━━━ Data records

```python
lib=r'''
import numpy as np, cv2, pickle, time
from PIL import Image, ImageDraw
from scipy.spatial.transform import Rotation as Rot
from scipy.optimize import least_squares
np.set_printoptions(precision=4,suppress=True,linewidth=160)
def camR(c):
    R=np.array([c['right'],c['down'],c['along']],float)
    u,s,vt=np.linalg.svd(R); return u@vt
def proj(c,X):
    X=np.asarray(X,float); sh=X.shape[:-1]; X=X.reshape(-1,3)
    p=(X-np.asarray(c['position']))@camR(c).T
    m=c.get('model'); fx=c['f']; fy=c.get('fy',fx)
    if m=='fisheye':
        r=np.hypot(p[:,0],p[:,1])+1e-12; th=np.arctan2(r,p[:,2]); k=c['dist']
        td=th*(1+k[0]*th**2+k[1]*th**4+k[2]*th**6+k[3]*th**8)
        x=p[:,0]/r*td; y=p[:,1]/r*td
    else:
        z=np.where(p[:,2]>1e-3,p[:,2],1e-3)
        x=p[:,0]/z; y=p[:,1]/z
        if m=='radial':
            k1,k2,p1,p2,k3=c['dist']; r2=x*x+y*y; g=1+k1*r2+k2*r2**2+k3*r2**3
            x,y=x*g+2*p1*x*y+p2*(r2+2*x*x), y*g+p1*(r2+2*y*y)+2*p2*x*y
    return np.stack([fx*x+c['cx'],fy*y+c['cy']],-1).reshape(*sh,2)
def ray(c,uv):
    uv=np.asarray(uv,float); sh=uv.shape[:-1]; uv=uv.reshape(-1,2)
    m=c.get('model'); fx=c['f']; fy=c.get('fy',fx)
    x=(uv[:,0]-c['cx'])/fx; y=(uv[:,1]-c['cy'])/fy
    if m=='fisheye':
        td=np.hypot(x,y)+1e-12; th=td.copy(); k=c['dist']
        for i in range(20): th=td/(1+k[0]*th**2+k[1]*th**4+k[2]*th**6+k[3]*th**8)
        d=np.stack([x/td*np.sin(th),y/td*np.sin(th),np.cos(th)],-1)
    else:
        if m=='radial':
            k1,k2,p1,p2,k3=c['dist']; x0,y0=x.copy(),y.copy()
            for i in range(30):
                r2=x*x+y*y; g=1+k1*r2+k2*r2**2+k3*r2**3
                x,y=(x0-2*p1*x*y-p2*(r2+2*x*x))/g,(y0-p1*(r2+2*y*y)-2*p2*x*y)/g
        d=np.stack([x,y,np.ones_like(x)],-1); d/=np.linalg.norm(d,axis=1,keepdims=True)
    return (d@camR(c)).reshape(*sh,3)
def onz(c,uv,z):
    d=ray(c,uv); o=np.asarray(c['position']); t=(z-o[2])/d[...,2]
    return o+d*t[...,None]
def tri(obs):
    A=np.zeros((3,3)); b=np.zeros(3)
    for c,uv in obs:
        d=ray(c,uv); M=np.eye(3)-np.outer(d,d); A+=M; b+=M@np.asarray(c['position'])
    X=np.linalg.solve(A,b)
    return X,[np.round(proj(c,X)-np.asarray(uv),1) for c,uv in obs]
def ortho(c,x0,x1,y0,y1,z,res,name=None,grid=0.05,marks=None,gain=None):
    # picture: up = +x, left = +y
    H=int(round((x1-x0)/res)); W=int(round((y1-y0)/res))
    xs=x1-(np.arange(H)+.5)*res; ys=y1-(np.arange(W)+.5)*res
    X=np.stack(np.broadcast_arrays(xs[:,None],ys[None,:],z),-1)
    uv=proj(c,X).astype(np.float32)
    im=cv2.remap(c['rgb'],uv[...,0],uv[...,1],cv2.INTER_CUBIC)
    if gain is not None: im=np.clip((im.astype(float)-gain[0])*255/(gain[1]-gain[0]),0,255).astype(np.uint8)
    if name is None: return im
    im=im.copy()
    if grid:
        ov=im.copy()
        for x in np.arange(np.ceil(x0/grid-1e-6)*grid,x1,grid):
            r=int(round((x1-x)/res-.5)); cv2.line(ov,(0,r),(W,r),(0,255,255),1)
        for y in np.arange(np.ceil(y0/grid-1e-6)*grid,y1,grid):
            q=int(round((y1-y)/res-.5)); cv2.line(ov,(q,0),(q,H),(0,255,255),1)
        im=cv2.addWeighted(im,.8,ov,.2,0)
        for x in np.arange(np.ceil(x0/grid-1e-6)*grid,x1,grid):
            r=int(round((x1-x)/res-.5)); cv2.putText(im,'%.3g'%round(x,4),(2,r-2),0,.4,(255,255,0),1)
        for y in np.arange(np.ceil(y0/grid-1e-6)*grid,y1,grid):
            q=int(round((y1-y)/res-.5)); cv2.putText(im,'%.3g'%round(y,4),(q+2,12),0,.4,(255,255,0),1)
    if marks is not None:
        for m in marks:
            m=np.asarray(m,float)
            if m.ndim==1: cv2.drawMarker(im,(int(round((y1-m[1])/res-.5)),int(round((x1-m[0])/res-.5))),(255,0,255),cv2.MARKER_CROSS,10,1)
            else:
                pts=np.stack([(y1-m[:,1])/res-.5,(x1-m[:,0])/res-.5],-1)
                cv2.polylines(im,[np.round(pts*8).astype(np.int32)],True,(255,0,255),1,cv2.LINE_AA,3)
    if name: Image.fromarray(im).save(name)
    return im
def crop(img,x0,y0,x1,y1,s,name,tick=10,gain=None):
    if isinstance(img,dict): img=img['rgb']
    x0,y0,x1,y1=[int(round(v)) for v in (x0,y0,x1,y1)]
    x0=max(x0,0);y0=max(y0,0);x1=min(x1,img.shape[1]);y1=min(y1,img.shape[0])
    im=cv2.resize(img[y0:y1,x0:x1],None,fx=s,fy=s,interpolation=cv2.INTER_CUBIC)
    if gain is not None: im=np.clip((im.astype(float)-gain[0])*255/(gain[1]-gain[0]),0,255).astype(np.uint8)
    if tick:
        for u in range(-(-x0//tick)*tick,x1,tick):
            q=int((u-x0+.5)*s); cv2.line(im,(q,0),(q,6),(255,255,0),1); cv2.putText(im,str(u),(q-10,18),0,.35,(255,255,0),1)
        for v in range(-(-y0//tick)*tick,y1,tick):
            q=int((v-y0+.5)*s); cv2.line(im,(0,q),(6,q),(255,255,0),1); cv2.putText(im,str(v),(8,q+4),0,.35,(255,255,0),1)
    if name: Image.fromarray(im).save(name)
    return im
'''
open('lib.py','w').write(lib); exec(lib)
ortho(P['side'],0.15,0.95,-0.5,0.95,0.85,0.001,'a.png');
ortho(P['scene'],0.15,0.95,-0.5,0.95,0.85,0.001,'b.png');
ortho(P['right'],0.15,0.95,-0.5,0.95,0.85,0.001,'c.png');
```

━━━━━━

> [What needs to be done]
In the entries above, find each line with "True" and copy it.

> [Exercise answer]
np.set_printoptions(precision=4,suppress=True,linewidth=160)
        d=np.stack([x,y,np.ones_like(x)],-1); d/=np.linalg.norm(d,axis=1,keepdims=True)
                cv2.polylines(im,[np.round(pts*8).astype(np.int32)],True,(255,0,255),1,cv2.LINE_AA,3)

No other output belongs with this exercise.